Depuis mars 2022, l’association @Changer de Cap demande que la CNAF rende publique les modalités de calcul et les données qu’elle utilise, comme l’y oblige la loi. Que les citoyens puissent avoir accès à leur score. Que les contrôles aléatoires remplacent les contrôles ciblés. Ces contrôles automatisés attaquent plus particulièrement ceux qui ont des ressources (et donc des situations) fragiles et discontinues. Le moindre changement de ressources déclenche un contrôle, pointe l’association qui dénonce le surciblage des plus précaires. A la suite du rapport du Défenseur des droits, le rapport de la petite association Changer de cap pointe de nombreuses atteintes aux droits : notifications qui ne mentionnent ni faits, ni droits, ni recours ; communication des informations rendue impossible dans les délais… “Dans les 3/4 des cas observés, cela entraîne une suspension totale de tous les droits, et pas seulement de la prestation contrôlée.” Et dans la plupart des cas, les contrôles sont découverts a posteriori par les usagers, du fait du non versement de l’allocation à date ! Les pratiques de recouvrement automatisées ignorent l’obligation légale du reste à vivre et procèdent le plus souvent par compensation entre les aides, sans fournir d’explications sur les variations de versements. Plus grave encore, dans la logique de la CAF, “l’erreur et les oublis non intentionnels sont assimilés à une fraude”, et ce malgré la complexité des règles et ce alors que la fraude ne devrait caractériser que les fraudes intentionnelles ! A ce jour, la CAF n’a répondu a aucune des demandes légitimes que pose l’association.

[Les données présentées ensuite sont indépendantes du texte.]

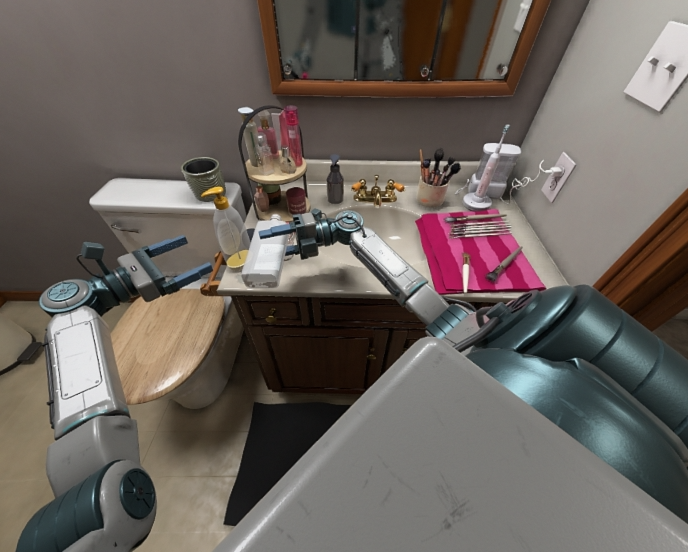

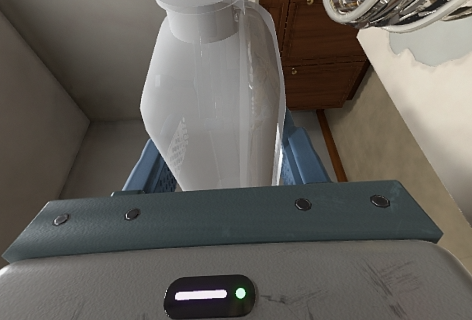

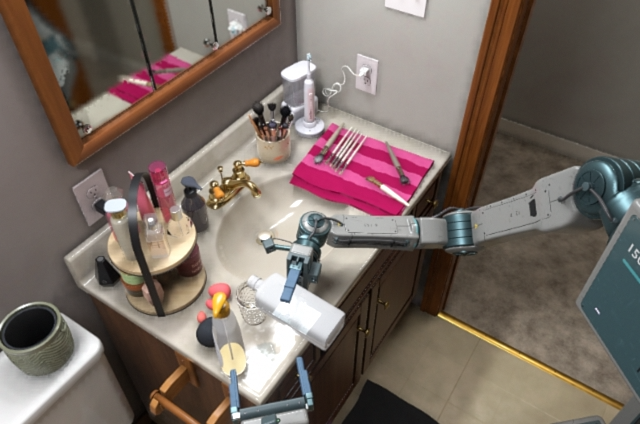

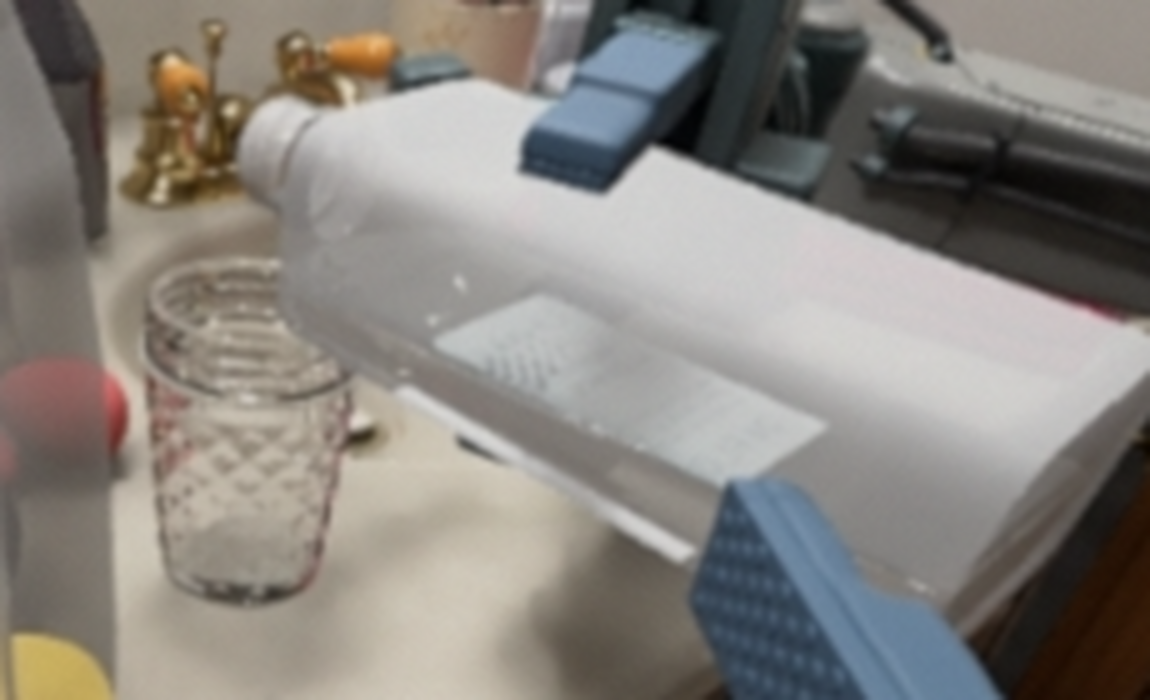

L’utilisation du numérique pour le contrôle social est une réalité et derrière les systèmes de calcul de droits, on voit bien qu’une logique, qu’une orientation politique, idéologique est à l’œuvre : limiter l’accès aux droits des bénéficiaires. Cette logique austéritaire est à l’oeuvre dans nombre d’autres systèmes publics à destination d’autres publics. Elle est par exemple à l’oeuvre dans les systèmes de contrôles de pratiques des soignants, par exemple à l’hôpital, dans la demande de codage des actes médicaux qui vise à mesurer les actes effectués par les praticiens sur les patients. Elle est à l’oeuvre également dans les crèches. La prestation de service unique (PSU) (initiée en 2002 et profondément réformée en 2014) est une aide au fonctionnement versée par la CAF aux gestionnaires d’établissements d’accueil du jeune enfant (Eaje). Ces versements sont liés non pas au nombre d’enfants accueillis, mais au taux de remplissage. Avant 2014, la CAF remboursait les crèches en fonction des heures facturées aux parents. Depuis, elle utilise un ratio heures de présence et heures facturées qui complique la gestion des établissements en rendant les plannings compliqués, favorise le sur-booking et donc la surcharge des personnels, voire conduit à réduire les amplitudes horaires pour limiter les heures creuses, mal remboursées, empêchant les structures de s’adapter aux besoins des familles. Là encore plusieurs actions ont été initiées – comme en 2017, celle du collectif “Nos crèches ne sont pas des dépose-minute”, mais sans que la CAF n’assouplisse ou ne revienne sur sa politique.
Ces exemples – parmi d’innombrables – soulignent l’importance des modes de calculs, leurs impacts directs sur la société. Les changements sociaux désormais sont liés à la modification incessante des règles de calculs, qui ne sont pas neutres, mais bien ajustés à des politiques. Le problème, c’est la dissociation croissante des calculs de leurs impacts. Nous sommes confrontés à des politiques économiques qui s’implémentent dans des logiciels, sans évaluations aucune de leurs effets ou niant leurs effets désastreux ou collatéraux par pure logique idéologique, comme le dénonçaient très clairement les journalistes économiques de Médiapart, Romaric Godin et Mathias Thépot, qui montraient combien l’évaluation des réformes avait partout été abandonné, alors qu’elles doivent normalement évaluer leurs impacts avant d’être adoptées et après leur adoption.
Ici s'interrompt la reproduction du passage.